Dynamic response and liquefaction mitigation of immersed tunnels under seismic loads: A coupled seawater-seabed-tunnel analysis

Abstract

In recent years, immersed tunnels have been widely used in cross-river and cross-sea transportation projects due to their unique advantages. Unlike land-based tunnels, immersed tunnels are embedded in the shallow layers of nearshore seabeds, where the combined influence of seawater and seabed soil makes their seismic response more complex. Traditional seismic analysis methods for land tunnels are therefore less applicable. In this study, the DM04 model is adopted to simulate the mechanical behavior of marine sand, and the Coupled Acoustic-Structure (CAS) method is employed to model the dynamic interaction between seawater and the seabed, establishing a coupled system of seawater, seabed, and immersed tunnel.
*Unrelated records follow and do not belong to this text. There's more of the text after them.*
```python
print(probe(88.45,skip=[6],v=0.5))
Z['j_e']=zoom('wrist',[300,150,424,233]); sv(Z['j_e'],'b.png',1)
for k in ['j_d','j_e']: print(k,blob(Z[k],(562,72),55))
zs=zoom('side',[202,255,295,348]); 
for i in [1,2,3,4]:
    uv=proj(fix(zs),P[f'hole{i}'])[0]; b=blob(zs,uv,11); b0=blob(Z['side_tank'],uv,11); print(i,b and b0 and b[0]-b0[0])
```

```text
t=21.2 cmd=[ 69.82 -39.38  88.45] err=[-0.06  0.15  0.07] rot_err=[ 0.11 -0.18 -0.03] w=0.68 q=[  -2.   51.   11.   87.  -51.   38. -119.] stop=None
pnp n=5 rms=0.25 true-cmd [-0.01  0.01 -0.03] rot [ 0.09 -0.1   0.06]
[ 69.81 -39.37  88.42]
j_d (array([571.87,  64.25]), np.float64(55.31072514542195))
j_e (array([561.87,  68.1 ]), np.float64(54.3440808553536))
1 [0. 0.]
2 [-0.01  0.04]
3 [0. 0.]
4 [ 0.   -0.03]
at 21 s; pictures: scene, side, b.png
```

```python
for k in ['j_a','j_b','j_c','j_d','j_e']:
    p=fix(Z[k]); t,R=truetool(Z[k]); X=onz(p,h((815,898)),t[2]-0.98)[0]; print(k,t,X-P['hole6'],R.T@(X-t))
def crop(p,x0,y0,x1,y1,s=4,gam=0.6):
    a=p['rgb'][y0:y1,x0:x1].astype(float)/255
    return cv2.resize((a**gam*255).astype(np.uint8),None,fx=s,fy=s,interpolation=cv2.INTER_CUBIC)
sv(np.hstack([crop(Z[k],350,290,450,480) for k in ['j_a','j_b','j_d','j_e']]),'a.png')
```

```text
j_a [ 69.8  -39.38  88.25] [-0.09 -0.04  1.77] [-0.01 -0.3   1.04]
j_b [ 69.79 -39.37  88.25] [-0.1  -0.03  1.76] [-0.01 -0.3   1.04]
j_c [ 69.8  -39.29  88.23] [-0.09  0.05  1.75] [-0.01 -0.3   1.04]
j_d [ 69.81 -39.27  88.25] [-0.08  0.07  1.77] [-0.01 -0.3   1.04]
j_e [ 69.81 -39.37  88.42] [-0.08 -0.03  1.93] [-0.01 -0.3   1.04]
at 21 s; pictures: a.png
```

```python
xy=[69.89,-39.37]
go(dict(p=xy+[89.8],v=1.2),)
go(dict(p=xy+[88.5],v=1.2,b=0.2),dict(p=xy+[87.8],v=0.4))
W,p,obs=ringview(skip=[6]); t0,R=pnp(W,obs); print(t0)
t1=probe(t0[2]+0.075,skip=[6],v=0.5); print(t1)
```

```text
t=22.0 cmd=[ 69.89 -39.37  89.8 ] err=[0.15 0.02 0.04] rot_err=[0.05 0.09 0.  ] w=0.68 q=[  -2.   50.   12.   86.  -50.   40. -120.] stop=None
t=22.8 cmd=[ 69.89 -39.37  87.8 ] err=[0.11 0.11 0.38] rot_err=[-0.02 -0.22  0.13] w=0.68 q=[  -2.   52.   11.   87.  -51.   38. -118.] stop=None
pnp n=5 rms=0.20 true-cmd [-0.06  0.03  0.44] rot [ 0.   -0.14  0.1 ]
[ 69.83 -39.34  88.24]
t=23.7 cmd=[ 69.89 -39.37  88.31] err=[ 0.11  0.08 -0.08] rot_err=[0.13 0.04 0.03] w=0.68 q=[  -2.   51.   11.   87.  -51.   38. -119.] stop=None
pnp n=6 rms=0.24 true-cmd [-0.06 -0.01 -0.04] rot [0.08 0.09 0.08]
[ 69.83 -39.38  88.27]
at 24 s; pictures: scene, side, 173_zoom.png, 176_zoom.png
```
Using real seismic records from a marine region as input, this study investigates the effects of horizontal and vertical seismic intensities, overlying seawater, and sand compaction piles (SCPs) on the seismic stability of tunnel. The results indicate that under seismic loading, soil surrounding the tunnel liquefies earlier than soil in the far field, and significant seabed deformation may lead to buoyancy-induced instability. Stronger horizontal and vertical seismic motions increase the uplift and tilt of the tunnel. Seawater amplifies uplift displacement but reduces rotational motion during the uplift. SCPs effectively enhance seismic stability by suppressing soil liquefaction beneath the tunnel and limiting lateral soil flow, thereby mitigating uplift and rotation.